James McAvoy as Professor X: Going bald was a big deal

17 May 2016 / 5 months 1 week ago

Meher Tatna
The New Paper
May 16, 2016

After three X-Men movies, Scottish actor James McAvoy feels he has really grown into the part of X-Men leader Professor Charles Xavier.

He tells M at The Lanesborough hotel in London, to which he cycled for our interview: "I was nervous about presenting the original sort of vision of him because it's not what I signed up to do. I signed up to do something a little bit different with Charles.

"Now he's finally the Professor rather than just Charles. Now he has got to admit that he is the Professor."

A key plot point in X-Men: Apocalypse requires him to lose all his hair.

"It was a big deal because I didn't know if I would look good bald," he says with a laugh.

"I always said I would like it to be a moment when he is passing through the crucible and he is not only being shorn of his hair, but being formed as the man he has become moving forward."
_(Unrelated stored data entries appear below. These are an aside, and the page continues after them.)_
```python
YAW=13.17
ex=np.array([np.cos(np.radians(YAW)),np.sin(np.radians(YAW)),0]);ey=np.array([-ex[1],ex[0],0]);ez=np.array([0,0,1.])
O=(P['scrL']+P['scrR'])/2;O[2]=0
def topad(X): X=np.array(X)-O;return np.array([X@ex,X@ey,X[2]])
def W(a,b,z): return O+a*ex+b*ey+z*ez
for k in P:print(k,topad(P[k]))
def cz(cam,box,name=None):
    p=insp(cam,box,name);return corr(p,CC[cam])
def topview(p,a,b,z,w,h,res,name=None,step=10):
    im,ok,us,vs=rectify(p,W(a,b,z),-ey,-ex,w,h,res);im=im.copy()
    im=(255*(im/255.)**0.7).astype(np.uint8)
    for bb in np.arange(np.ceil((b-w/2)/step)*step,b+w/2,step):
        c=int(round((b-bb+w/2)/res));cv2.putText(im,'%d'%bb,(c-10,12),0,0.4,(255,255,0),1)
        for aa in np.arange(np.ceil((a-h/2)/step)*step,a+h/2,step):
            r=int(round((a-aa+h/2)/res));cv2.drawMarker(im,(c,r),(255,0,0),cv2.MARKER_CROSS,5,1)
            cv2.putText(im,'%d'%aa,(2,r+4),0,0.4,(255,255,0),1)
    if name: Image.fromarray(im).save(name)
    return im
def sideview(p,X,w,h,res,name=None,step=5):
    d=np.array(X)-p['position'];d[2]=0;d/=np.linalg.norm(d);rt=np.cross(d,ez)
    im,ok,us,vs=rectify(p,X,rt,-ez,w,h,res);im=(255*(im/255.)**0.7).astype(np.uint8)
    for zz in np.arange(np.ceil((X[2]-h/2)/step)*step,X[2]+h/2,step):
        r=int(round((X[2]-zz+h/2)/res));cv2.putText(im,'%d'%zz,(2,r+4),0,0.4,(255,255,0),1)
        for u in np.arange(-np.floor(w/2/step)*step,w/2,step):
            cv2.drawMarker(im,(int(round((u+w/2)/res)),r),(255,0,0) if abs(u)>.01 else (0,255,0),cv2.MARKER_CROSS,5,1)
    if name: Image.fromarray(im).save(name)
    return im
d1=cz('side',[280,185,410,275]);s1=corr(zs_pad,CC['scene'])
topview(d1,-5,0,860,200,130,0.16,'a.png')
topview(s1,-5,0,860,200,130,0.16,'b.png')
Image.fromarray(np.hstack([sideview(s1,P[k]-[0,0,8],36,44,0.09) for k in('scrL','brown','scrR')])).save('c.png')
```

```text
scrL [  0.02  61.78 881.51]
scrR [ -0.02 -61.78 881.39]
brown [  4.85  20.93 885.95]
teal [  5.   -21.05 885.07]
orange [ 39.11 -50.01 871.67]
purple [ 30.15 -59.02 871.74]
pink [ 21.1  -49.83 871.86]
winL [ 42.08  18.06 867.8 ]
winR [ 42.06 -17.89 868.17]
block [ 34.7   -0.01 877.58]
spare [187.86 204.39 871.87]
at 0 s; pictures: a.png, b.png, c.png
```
And that means mentoring the new mutants, among them Jean Grey (Sophie Turner), Cyclops (Tye Sheridan) and Nightcrawler (Kodi Smit-McPhee).

Says McAvoy, 37: "It was really interesting to see a whole bunch of new people come in because they are all having to deal with a very peculiar challenge, which is 'How do you play a superhero?... How do you take yourself and the story seriously when you are wearing spandex?'

"X-Men can sometimes take itself very seriously and there's a lot of deep emotional relationships that drive most of the storylines...
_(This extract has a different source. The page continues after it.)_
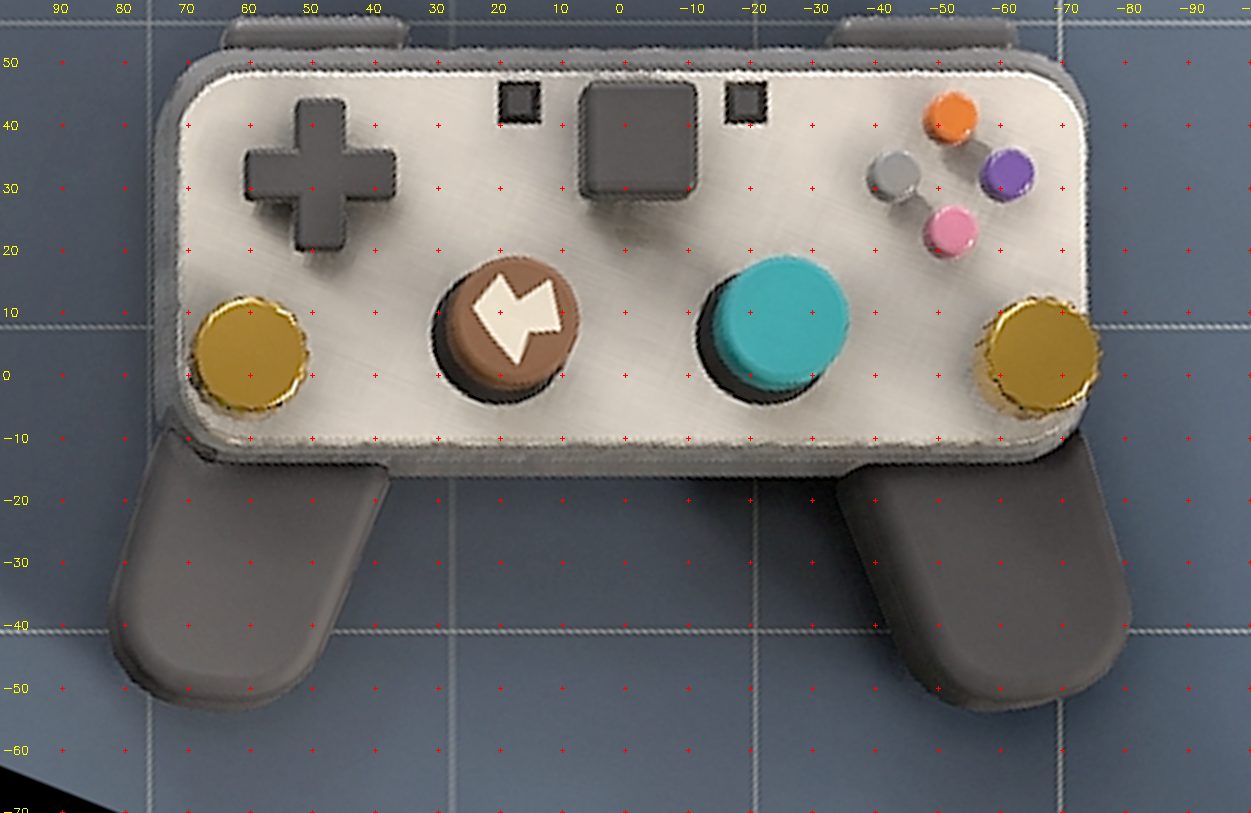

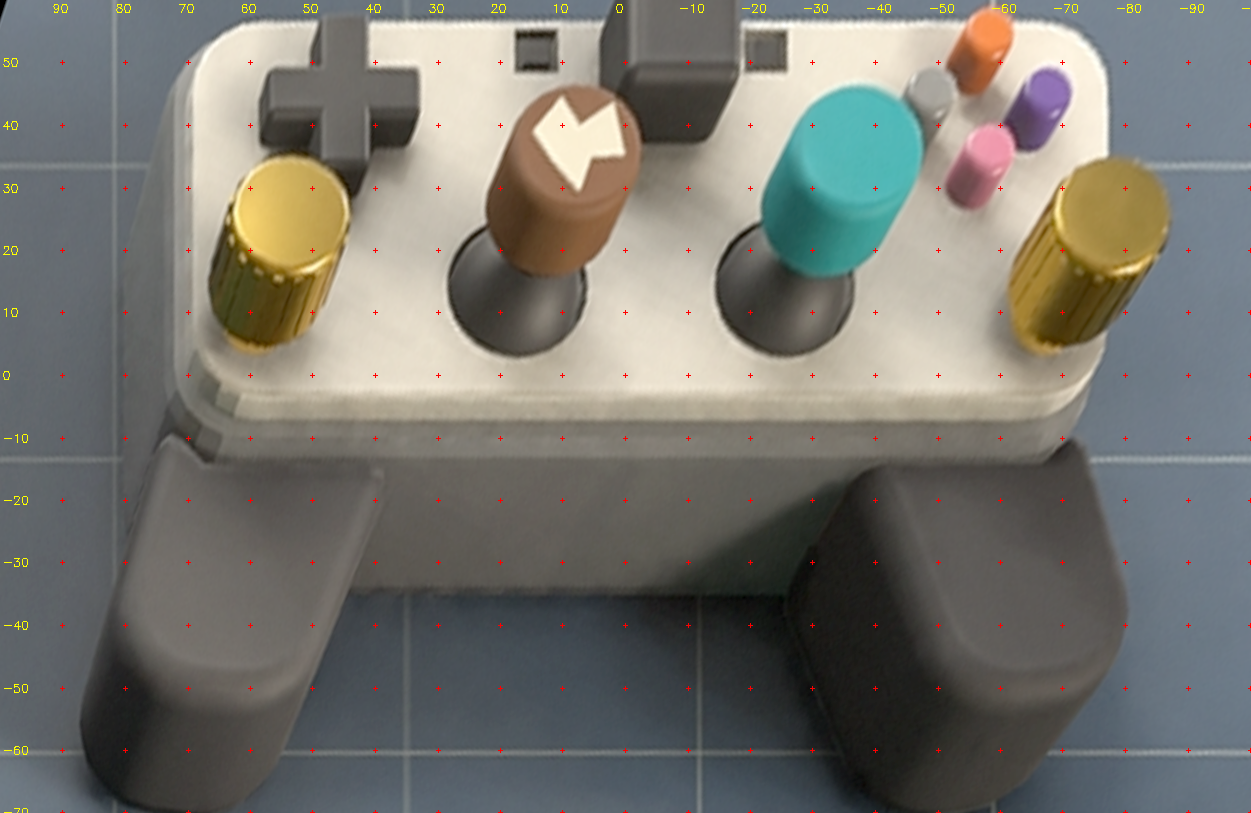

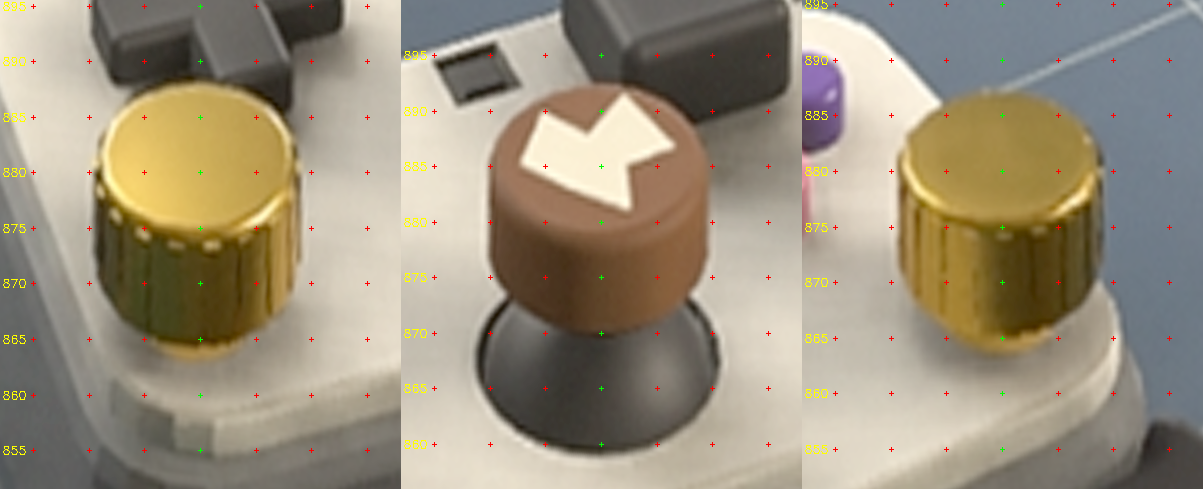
"But we were lucky because we have an exceptionally talented bunch of young people, some of whom are relatively inexperienced and yet carry themselves really well."

Now that the trilogy is complete, McAvoy will miss the family feeling on the set, especially bonding with co-stars Jennifer Lawrence and Michael Fassbender.

The father of a six-year-old boy says: "We have shared so much. For some of us, we watched people really grow up. Some go through the beginnings of fatherhood, going from playing boys and girls in ghettos to playing men and women.

"We have kind of grown together. So, yeah, there is a familiarity and a closeness there. And if we don't make any more movies, that is sad, but we have had an amazing time."